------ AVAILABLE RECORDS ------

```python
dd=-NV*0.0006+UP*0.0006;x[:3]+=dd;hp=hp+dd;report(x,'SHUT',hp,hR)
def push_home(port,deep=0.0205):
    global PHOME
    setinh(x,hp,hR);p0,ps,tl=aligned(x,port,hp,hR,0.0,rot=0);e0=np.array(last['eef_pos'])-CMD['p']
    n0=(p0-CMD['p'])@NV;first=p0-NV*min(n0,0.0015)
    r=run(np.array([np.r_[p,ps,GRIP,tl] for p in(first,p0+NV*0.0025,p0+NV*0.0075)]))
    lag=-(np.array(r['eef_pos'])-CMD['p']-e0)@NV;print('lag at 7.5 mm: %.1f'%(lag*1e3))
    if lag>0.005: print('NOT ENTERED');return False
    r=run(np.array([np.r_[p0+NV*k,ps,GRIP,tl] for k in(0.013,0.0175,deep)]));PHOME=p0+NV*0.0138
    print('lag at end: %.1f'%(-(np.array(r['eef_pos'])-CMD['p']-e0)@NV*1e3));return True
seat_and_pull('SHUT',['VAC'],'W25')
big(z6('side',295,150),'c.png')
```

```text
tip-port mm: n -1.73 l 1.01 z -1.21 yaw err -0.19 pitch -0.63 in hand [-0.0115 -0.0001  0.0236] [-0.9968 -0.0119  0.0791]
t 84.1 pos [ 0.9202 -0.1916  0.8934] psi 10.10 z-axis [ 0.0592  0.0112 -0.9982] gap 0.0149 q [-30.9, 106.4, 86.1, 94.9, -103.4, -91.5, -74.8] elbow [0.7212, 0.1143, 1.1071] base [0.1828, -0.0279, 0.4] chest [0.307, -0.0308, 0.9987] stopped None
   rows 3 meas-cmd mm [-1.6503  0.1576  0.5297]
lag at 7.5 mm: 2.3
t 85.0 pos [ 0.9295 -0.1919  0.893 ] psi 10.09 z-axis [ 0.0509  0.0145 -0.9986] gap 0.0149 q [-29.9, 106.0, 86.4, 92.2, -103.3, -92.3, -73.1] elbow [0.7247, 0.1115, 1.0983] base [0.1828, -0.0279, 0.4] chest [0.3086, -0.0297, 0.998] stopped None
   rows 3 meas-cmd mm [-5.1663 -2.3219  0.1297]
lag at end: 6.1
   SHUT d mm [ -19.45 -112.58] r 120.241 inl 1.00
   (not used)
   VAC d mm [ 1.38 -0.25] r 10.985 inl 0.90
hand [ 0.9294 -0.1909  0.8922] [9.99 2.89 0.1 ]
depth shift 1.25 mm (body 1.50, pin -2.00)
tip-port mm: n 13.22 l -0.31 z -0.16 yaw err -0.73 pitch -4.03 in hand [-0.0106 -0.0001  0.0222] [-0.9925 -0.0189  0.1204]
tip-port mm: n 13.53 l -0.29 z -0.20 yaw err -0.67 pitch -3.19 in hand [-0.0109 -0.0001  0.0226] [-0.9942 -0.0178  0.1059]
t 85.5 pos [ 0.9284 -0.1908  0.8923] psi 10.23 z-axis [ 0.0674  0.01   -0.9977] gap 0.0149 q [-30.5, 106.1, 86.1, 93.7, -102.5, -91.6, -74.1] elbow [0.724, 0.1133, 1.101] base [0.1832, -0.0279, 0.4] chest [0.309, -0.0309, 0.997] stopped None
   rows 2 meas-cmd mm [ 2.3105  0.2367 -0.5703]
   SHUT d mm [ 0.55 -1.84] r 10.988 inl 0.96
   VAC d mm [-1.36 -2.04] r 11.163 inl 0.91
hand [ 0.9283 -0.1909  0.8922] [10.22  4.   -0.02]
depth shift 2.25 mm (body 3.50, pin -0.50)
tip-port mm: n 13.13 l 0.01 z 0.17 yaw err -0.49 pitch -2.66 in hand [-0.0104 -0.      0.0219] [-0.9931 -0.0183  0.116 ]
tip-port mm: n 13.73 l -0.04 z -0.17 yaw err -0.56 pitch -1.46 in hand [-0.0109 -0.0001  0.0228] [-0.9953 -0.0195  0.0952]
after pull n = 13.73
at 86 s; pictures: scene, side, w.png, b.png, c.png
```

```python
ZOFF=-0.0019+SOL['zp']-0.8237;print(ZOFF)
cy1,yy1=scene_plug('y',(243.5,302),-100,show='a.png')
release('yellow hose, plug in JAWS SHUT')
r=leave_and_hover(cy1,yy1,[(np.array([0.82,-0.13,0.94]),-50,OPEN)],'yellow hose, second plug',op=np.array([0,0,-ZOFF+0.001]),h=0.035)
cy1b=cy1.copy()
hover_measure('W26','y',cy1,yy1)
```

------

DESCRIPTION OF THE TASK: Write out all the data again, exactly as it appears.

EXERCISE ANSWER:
```python
dd=-NV*0.0006+UP*0.0006;x[:3]+=dd;hp=hp+dd;report(x,'SHUT',hp,hR)
def push_home(port,deep=0.0205):
    global PHOME
    setinh(x,hp,hR);p0,ps,tl=aligned(x,port,hp,hR,0.0,rot=0);e0=np.array(last['eef_pos'])-CMD['p']
    n0=(p0-CMD['p'])@NV;first=p0-NV*min(n0,0.0015)
    r=run(np.array([np.r_[p,ps,GRIP,tl] for p in(first,p0+NV*0.0025,p0+NV*0.0075)]))
    lag=-(np.array(r['eef_pos'])-CMD['p']-e0)@NV;print('lag at 7.5 mm: %.1f'%(lag*1e3))
    if lag>0.005: print('NOT ENTERED');return False
    r=run(np.array([np.r_[p0+NV*k,ps,GRIP,tl] for k in(0.013,0.0175,deep)]));PHOME=p0+NV*0.0138
    print('lag at end: %.1f'%(-(np.array(r['eef_pos'])-CMD['p']-e0)@NV*1e3));return True
seat_and_pull('SHUT',['VAC'],'W25')
big(z6('side',295,150),'c.png')
```

```text
tip-port mm: n -1.73 l 1.01 z -1.21 yaw err -0.19 pitch -0.63 in hand [-0.0115 -0.0001  0.0236] [-0.9968 -0.0119  0.0791]
t 84.1 pos [ 0.9202 -0.1916  0.8934] psi 10.10 z-axis [ 0.0592  0.0112 -0.9982] gap 0.0149 q [-30.9, 106.4, 86.1, 94.9, -103.4, -91.5, -74.8] elbow [0.7212, 0.1143, 1.1071] base [0.1828, -0.0279, 0.4] chest [0.307, -0.0308, 0.9987] stopped None
   rows 3 meas-cmd mm [-1.6503  0.1576  0.5297]
lag at 7.5 mm: 2.3
t 85.0 pos [ 0.9295 -0.1919  0.893 ] psi 10.09 z-axis [ 0.0509  0.0145 -0.9986] gap 0.0149 q [-29.9, 106.0, 86.4, 92.2, -103.3, -92.3, -73.1] elbow [0.7247, 0.1115, 1.0983] base [0.1828, -0.0279, 0.4] chest [0.3086, -0.0297, 0.998] stopped None
   rows 3 meas-cmd mm [-5.1663 -2.3219  0.1297]
lag at end: 6.1
   SHUT d mm [ -19.45 -112.58] r 120.241 inl 1.00
   (not used)
   VAC d mm [ 1.38 -0.25] r 10.985 inl 0.90
hand [ 0.9294 -0.1909  0.8922] [9.99 2.89 0.1 ]
depth shift 1.25 mm (body 1.50, pin -2.00)
tip-port mm: n 13.22 l -0.31 z -0.16 yaw err -0.73 pitch -4.03 in hand [-0.0106 -0.0001  0.0222] [-0.9925 -0.0189  0.1204]
tip-port mm: n 13.53 l -0.29 z -0.20 yaw err -0.67 pitch -3.19 in hand [-0.0109 -0.0001  0.0226] [-0.9942 -0.0178  0.1059]
t 85.5 pos [ 0.9284 -0.1908  0.8923] psi 10.23 z-axis [ 0.0674  0.01   -0.9977] gap 0.0149 q [-30.5, 106.1, 86.1, 93.7, -102.5, -91.6, -74.1] elbow [0.724, 0.1133, 1.101] base [0.1832, -0.0279, 0.4] chest [0.309, -0.0309, 0.997] stopped None
   rows 2 meas-cmd mm [ 2.3105  0.2367 -0.5703]
   SHUT d mm [ 0.55 -1.84] r 10.988 inl 0.96
   VAC d mm [-1.36 -2.04] r 11.163 inl 0.91
hand [ 0.9283 -0.1909  0.8922] [10.22  4.   -0.02]
depth shift 2.25 mm (body 3.50, pin -0.50)
tip-port mm: n 13.13 l 0.01 z 0.17 yaw err -0.49 pitch -2.66 in hand [-0.0104 -0.      0.0219] [-0.9931 -0.0183  0.116 ]
tip-port mm: n 13.73 l -0.04 z -0.17 yaw err -0.56 pitch -1.46 in hand [-0.0109 -0.0001  0.0228] [-0.9953 -0.0195  0.0952]
after pull n = 13.73
at 86 s; pictures: scene, side, w.png, b.png, c.png
```

```python
ZOFF=-0.0019+SOL['zp']-0.8237;print(ZOFF)
cy1,yy1=scene_plug('y',(243.5,302),-100,show='a.png')
release('yellow hose, plug in JAWS SHUT')
r=leave_and_hover(cy1,yy1,[(np.array([0.82,-0.13,0.94]),-50,OPEN)],'yellow hose, second plug',op=np.array([0,0,-ZOFF+0.001]),h=0.035)
cy1b=cy1.copy()
hover_measure('W26','y',cy1,yy1)
```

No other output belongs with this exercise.